Dincă, Feng, Hunter, Shoemaker, and Wang are recognized for their efforts to advance science.
Five MIT faculty members have been elected as fellows of the American Association for the Advancement of Science (AAAS).
The 2021 class of AAAS Fellows includes 564 scientists, engineers, and innovators spanning 24 scientific disciplines who are being recognized for their scientifically and socially distinguished achievements.
Mircea Dincă is the W. M. Keck Professor of Energy in the Department of Chemistry. His group’s research focuses on addressing challenges related to the storage and consumption of energy, and global environmental concerns. Central to these efforts are the synthesis of novel organic-inorganic hybrid materials and the manipulation of their electrochemical and photophysical properties, with a current emphasis on porous materials and extended one-dimensional van der Waals materials.

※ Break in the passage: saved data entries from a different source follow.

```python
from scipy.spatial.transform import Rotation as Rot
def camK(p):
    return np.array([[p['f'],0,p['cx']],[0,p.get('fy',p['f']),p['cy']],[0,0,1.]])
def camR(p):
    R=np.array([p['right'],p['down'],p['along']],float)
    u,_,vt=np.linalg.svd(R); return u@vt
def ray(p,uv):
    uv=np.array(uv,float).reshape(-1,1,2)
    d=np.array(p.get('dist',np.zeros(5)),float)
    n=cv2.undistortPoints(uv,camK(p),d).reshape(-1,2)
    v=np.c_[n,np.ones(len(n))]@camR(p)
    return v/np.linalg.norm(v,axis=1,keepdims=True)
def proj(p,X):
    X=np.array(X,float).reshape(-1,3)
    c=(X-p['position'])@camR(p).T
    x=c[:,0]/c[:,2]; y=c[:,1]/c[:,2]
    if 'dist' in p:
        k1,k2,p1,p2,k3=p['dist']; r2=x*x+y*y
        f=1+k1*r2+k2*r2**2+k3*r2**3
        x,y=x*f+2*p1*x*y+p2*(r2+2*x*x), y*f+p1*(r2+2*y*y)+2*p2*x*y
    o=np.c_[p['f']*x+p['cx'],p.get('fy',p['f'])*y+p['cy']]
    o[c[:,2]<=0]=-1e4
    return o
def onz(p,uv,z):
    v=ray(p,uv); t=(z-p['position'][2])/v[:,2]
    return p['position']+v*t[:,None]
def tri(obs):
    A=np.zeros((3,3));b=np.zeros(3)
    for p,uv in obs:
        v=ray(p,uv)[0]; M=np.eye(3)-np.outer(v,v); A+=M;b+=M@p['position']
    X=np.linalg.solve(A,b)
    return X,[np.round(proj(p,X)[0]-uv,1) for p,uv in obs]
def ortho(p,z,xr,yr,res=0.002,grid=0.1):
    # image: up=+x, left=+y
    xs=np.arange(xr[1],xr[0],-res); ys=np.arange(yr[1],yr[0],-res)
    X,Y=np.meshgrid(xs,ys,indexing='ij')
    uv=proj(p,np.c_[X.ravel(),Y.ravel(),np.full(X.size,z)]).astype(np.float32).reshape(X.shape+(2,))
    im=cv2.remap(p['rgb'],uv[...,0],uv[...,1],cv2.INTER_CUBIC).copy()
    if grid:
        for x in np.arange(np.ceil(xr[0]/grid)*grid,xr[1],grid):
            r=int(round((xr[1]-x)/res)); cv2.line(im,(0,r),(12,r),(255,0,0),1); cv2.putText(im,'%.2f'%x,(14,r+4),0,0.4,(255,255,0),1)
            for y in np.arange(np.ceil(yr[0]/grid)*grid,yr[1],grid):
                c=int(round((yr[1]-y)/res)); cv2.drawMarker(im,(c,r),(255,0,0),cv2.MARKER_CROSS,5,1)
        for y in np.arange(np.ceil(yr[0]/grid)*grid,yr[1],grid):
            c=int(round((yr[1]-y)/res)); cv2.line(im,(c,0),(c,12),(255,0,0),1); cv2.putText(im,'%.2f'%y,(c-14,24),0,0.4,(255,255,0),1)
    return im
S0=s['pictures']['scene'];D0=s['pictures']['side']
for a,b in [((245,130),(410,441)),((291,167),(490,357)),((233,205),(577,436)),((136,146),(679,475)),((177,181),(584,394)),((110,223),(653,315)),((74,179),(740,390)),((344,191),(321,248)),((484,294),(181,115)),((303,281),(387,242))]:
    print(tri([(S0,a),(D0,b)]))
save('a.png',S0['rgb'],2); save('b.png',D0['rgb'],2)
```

Guoping Feng is the James W. and Patricia T. Poitras Professor of Neuroscience in the Department of Brain and Cognitive Sciences, associate director of MIT’s McGovern Institute for Brain Research, director of Model Systems and Neurobiology at the Stanley Center for Psychiatric Research, and an institute member of the Broad Institute of MIT and Harvard. His research is devoted to understanding the development and function of synapses in the brain and how synaptic dysfunction may contribute to neurodevelopmental and psychiatric disorders. By understanding the molecular, cellular, and circuitry mechanisms of these disorders, Feng hopes his work will eventually lead to the development of new and effective treatments for the millions of people suffering from these devastating diseases.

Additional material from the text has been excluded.